Зимин еще что-то хотел сказать в адрес Тихомировой, но Чистов его перебил:

– Приехал я к тебе отдохнуть. Если есть у тебя свободное время, пойдем на Сережу с ночлегом. Половим рыбу, а если поймаем, сварим уху.

Зимин из кабинета крикнул:

– Виктор Иванович, пошли кого-нибудь за Каблуковым!

Каблуков явился через пять минут. Бесцеремонно поздоровался с Чистовым за руку. Зимина спросил:

– Вызывал?

– Да, – ответил Зимин. – Что собираешься делать, Николай Дмитриевич?

– На Сережу собрался, – сказал Каблуков.

– Это кстати, – поддержал его Зимин. – Если мы тебе не помешаем, то с Анатолием Алексеевичем можем составить тебе компанию, если не возражаешь.

– Буду очень рад, – сказал Каблуков.

– Тогда иди, собирайся, – сказал Зимин. – Захвати с собой все необходимое для ухи.

– Что? – переспросил Каблуков.

– Картошку, лук, укроп и так далее, – повторил Зимин. – Не забудь буханку хлеба. Остальное для аппетита мы захватим.

– Все собрано, – сказал Каблуков. – Я беру с собой всегда на двоих, на себя и на собаку.

Зимин что-то шепнул Виктору Ивановичу, который тут же вышел и через десять минут принес в контору наполненную сумку.

– Пойдешь с нами, Виктор Иванович? – спросил Зимин.

– Не пойду, некогда, – ответил Васильев.

Чистов поставил свой «газик» под окно сторожевой будки.

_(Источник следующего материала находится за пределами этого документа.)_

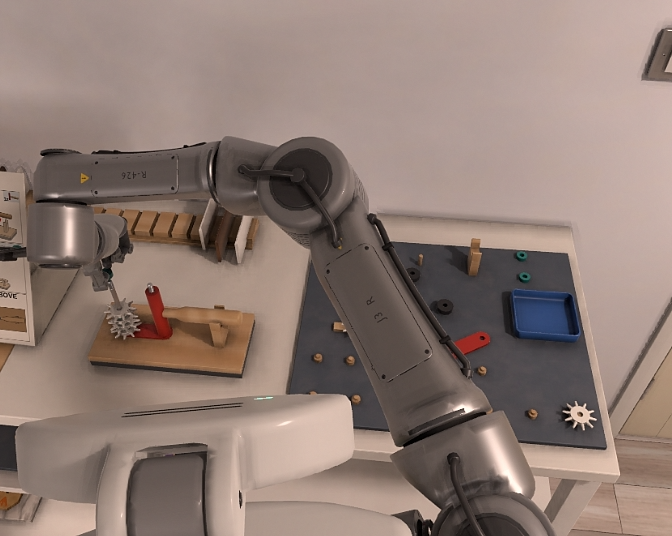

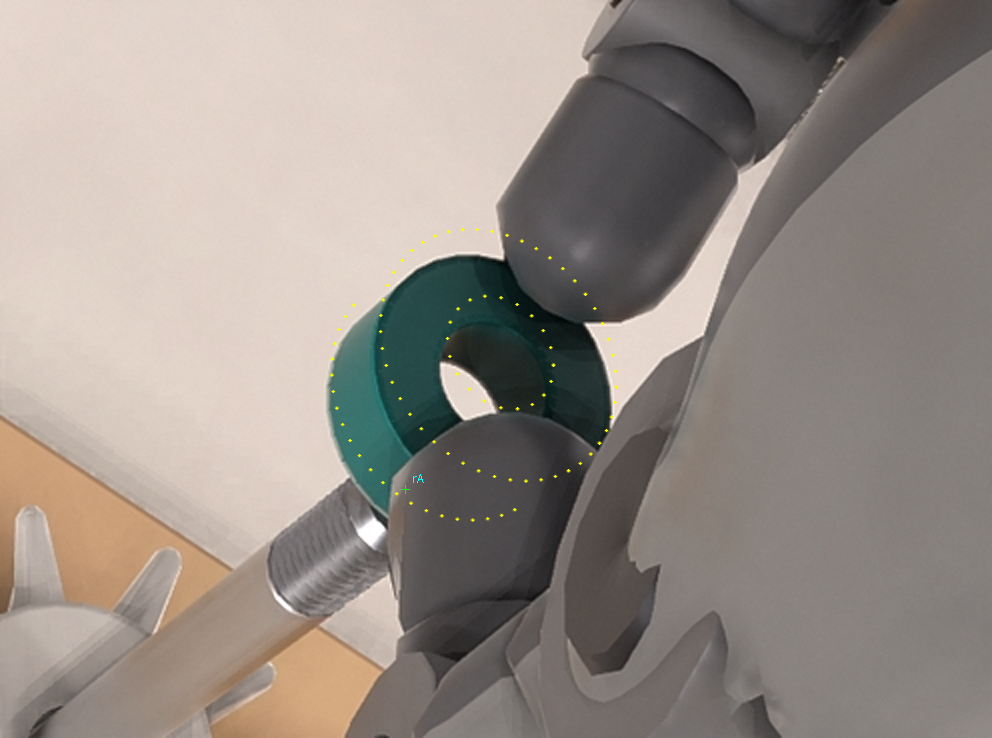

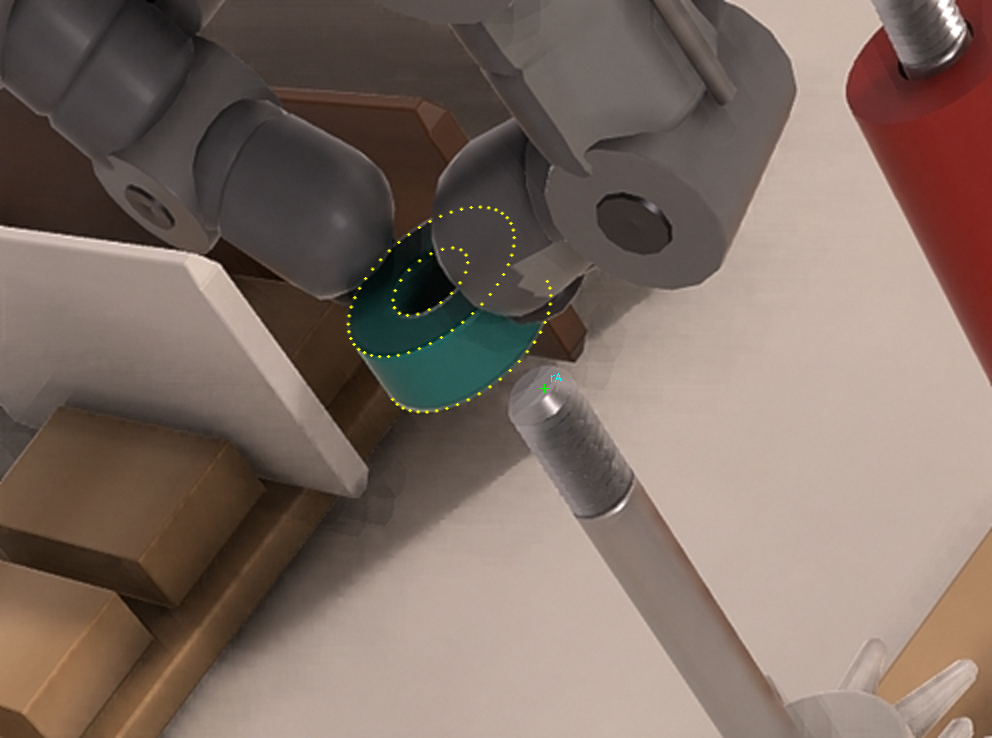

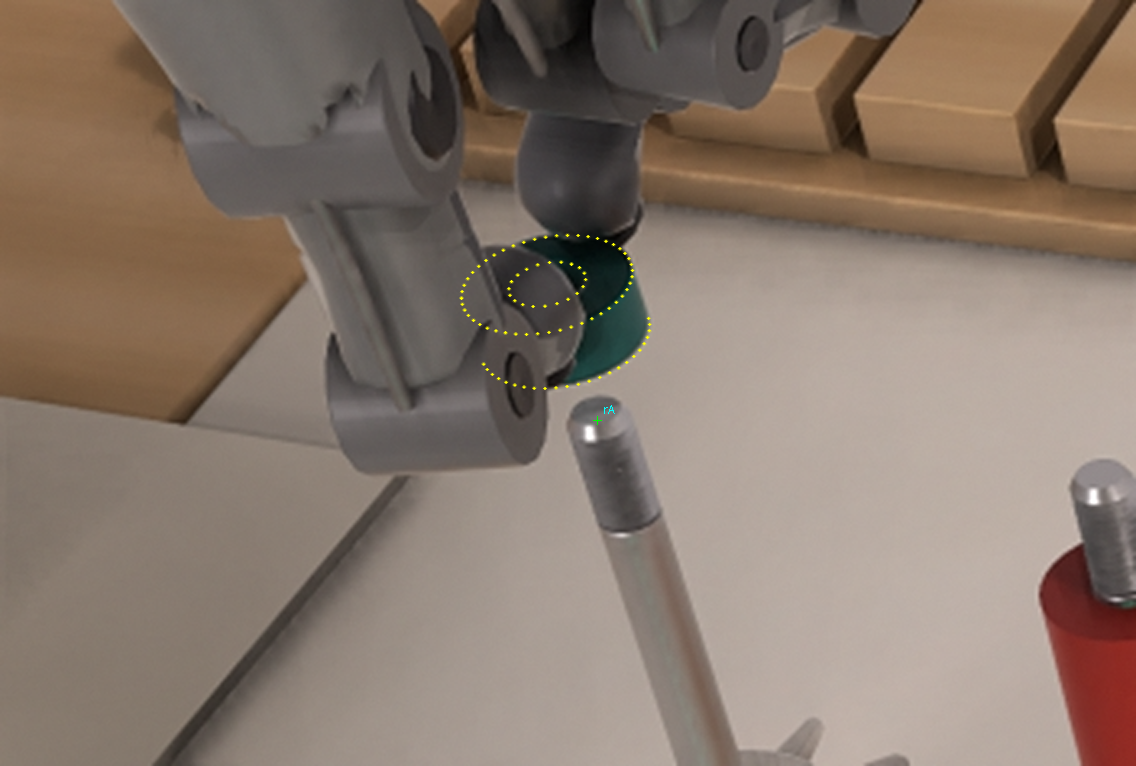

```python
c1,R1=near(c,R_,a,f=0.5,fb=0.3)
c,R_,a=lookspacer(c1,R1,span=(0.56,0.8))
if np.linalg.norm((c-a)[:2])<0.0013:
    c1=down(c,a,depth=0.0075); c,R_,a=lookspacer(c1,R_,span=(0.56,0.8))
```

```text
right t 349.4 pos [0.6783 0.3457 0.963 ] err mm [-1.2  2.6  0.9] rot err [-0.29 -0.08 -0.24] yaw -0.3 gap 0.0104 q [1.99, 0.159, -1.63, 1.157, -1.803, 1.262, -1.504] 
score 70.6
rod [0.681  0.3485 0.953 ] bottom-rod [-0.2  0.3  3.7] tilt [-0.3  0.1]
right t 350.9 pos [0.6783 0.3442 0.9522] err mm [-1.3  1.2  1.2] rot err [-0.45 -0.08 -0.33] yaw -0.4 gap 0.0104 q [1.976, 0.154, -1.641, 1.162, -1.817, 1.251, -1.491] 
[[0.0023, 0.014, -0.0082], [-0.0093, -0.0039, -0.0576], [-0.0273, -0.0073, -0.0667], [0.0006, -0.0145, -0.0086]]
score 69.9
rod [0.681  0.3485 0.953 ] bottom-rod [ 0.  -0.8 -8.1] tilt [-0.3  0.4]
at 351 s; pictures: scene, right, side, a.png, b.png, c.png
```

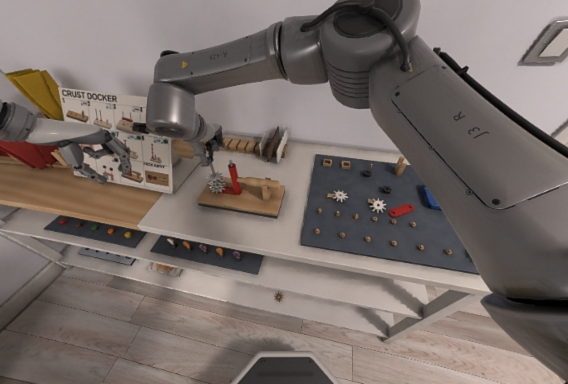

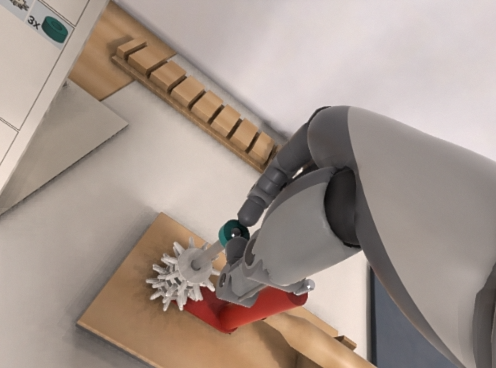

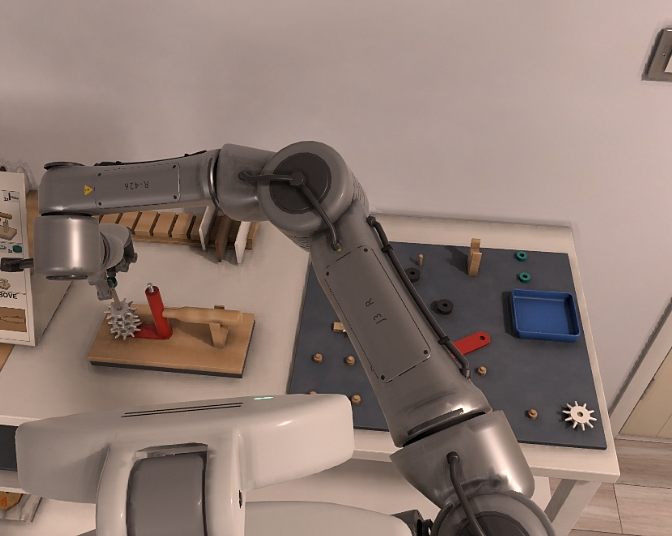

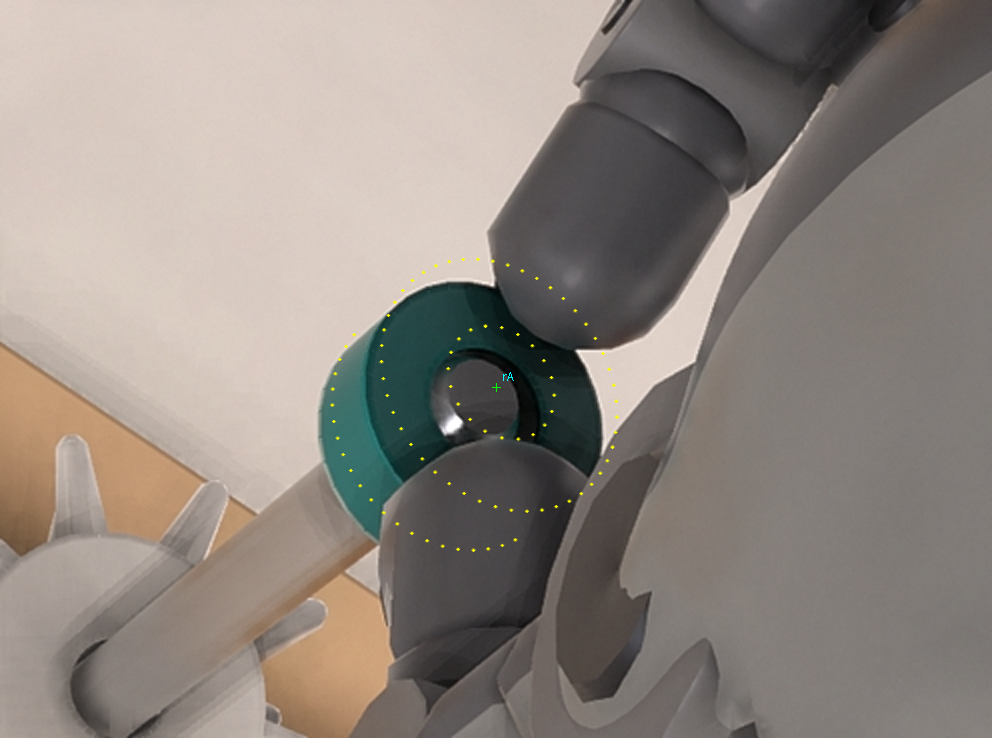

Трое рослых мужиков вошли по широкой просеке в чащобу соснового леса, обдавшего их своей прохладой и ароматами. Лес, казалось, забыл надеть боковые сучки. Вверху, как шляпы, торчали светло-зеленые вершины.

– Ну и чащоба, – сказал Чистов. – Даже человеку трудно пролезть сквозь такой лес. Главное, чистая сосна.

– Да, – ответил Зимин. – На этом участке леса гнилую теорию Лысенко, пожалуй, оспаривать не будешь. Казалось бы, участок неосушенного болота, все время с поверхностной водой, а лес первого бонитета. Такие полноты в одноярусном насаждении очень редки. Это говорит о том, что вода проточная, родниковая. Избыточная влага идет на пользу. На этой площади масса родников. Решили мы здесь выкопать пруд. Поселок Лесуновского торфопредприятия – одно название говорит об избытке воды, а женщины полощут белье у колодца.

– Для поселка место выбрано неудачно, – подтвердил Чистов. – Поселок надо было строить на берегу озера Родионово.

– На берегу озера нельзя, – возразил Зимин. – Озеро карстового происхождения. В подстилающих доломитах и известняках имеются пустоты, а может быть, и целые пещеры. Торфопредприятие проектировалось крупным, ведущим по поставке торфа Балахнинской ТЭЦ, поэтому в генеральном плане развития предусмотрено строительство многоэтажных домов и производственных построек. Геологи посоветовали строить поселок именно здесь. А если бы его выстроили на берегу озера Родионово, оно уже превратилось бы в помойную яму.

– Почему? – спросил Чистов.

– Потому что, – продолжал Зимин, – автотракторный парк, ремонтные мастерские неотделимы от поселка. Сейчас мы насчитываем одних только тракторов восемьдесят две штуки. Мотовозы, окараванивающие машины, сани, автомашины и так далее. Если каждый механизатор на стоянке за день прольет по одной ложке масла и горючего, то сколько же его накопится за годы, и все это будет в озере.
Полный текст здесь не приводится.